宫式微顺着“睡美人”指的方向看去,突然想起方才跳下悬崖的男子,宫式微急急忙忙冲到崖边,翻身向下看去,眼前的情形让宫式微轻呼了一口气,那人十分幸运的被自己和“睡美人”的绳索缠住,就这样被吊在半空中。那男子已经晕了过去,怀中却依然紧紧的抱着锦盒,宫式微无奈的摇摇头:愚蠢的人,有什么比生命还重要。不过此地不宜久留,还是快些离开的好。
“美人儿,你等我一下。”宫式微在一边找了一块干净的石头,用袖子大概清扫一下,一把把“睡美人”按坐在石头上,“睡美人”这次纯净无暇的存在,自己怎么能让她干体力活呢?一面想着,宫式微自顾自的去崖边救人。
白衣美人翻袖,一块不起眼的褐色石头跃然手中,他若有所思的看向宫式微走去的方向。
拼劲了全力,宫式微终于将那男子拽了上来。这男人倒是晕的彻底,不然以宫式微这种拖死猪的方式定然会疼的痛不欲生。

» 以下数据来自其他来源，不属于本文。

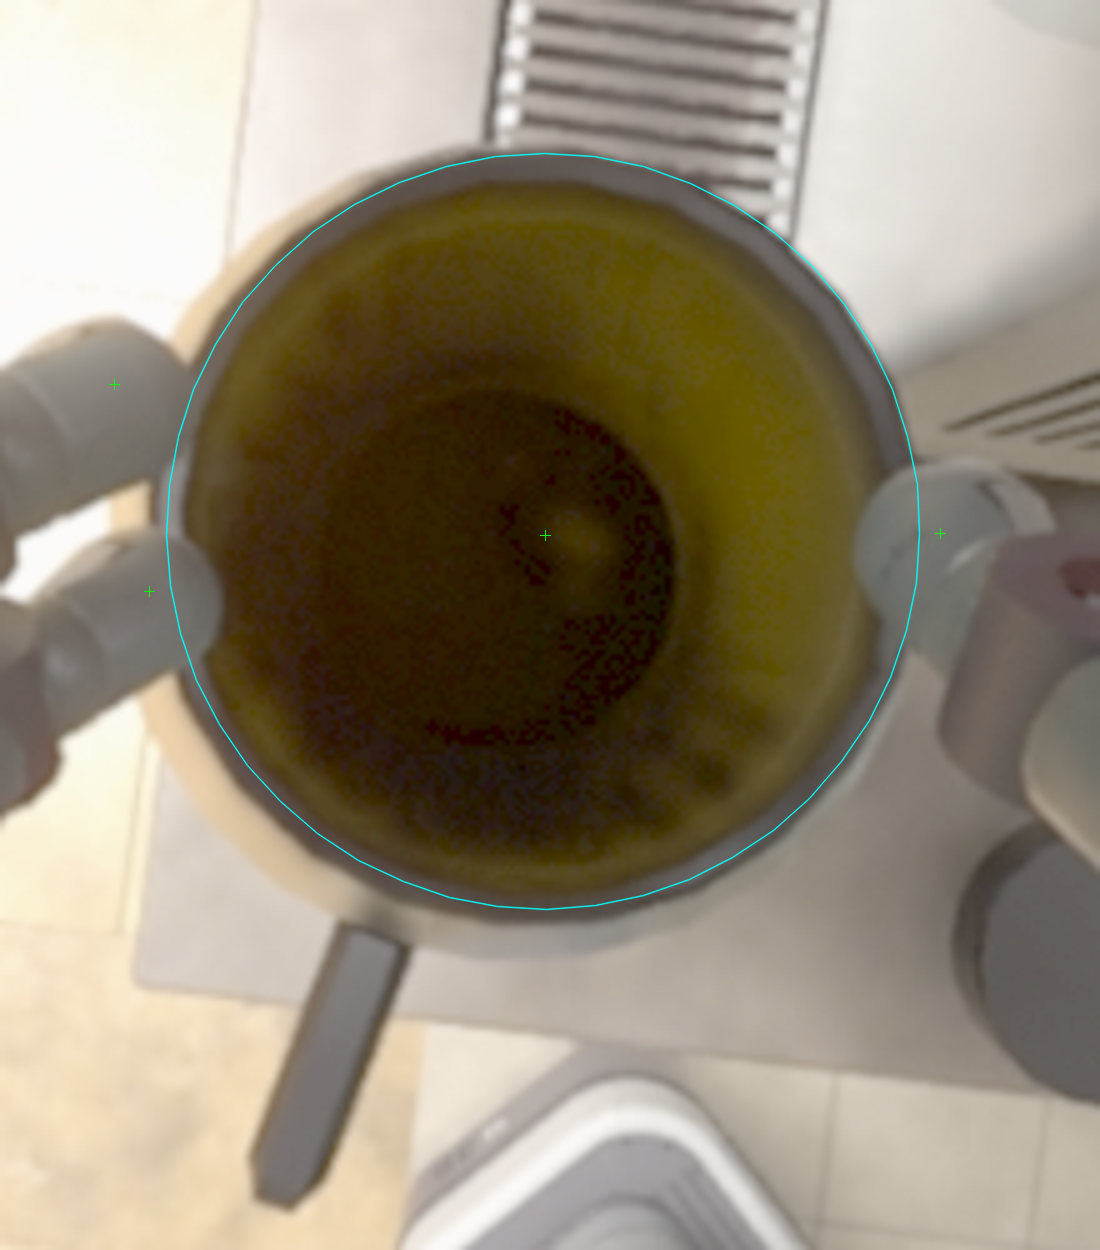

宫式微四处看了看,见不远处有辆破损的马车,车厢早已不能使用,两匹脱了束缚的马儿正悠哉悠哉在车边吃着草。宫式微心中一喜,连忙跑过去把马牵了过来了。
“美人儿,你会骑马吗?”
“睡美人”看看宫式微又看了看一旁的男子,然后摇了摇头。
宫式微有些为难,美人儿自己是一定要带走的,但是,总不能把这个蠢男人扔在这里吧?
于是乎,宫式微把愚蠢仍然紧紧抱着锦盒名为百里奚男人捆在马背上,然后她带着美人儿骑着另一匹马,牵着百里奚的马就这样离开了。
白衣美人斜睨着身后马上的男子,寒芒一闪而过。
百里奚醒来的时候,触目所见的便是飞驰的青草,而驾驭马儿的人此刻正享受着这个时代速度带给她的愉悦,而她身后的白衣美人,双手环住她的腰,头轻轻的靠在宫式微的背上,狭长的眸子轻轻合着,似乎在休息,又像是在享受!
长时间的颠簸,让百里奚一阵眩晕。
“姑……姑娘,可否把在下放下来,呕~”
腹部的挤压让他的胃像是被拧干的抹布。
宫式微头也没回,
“闭嘴!”
“……”
三人骑马行了近二十里,宫式微眼见天色暗了下来,三人便在路过的驿站落了脚。
白衣美人看着这间简陋的驿站,整张脸冷出了冰碴。即便是宫式微也被冻了个够呛,进了房间,宫式微讪讪地笑着:
“美人儿,你看,我们先去吃些东西?”
白衣美人坐在桌边,眸子幽幽的转了转,向宫式微挥了挥手,宫式微识相的讪讪地关了门。
和上门,宫式微无语望天,“我这是那根筋搭错了带个祖宗出门啊!”宫式微一面下楼,一面琢磨“不过,这种时时被蔑视的感觉好熟悉啊!”
百里奚下马的时候已经像拆散了的盒子,五脏六腑全都移了位,胃中的不适让他只能眼睁睁的看着宫式微如风卷残云般打扫了一桌子的菜;
“你吃吗?”宫式微餍足的抬起了头,指着一桌子残羹剩饭看着虽然一副要死不活的样子却目不转睛等着她的百里奚问道。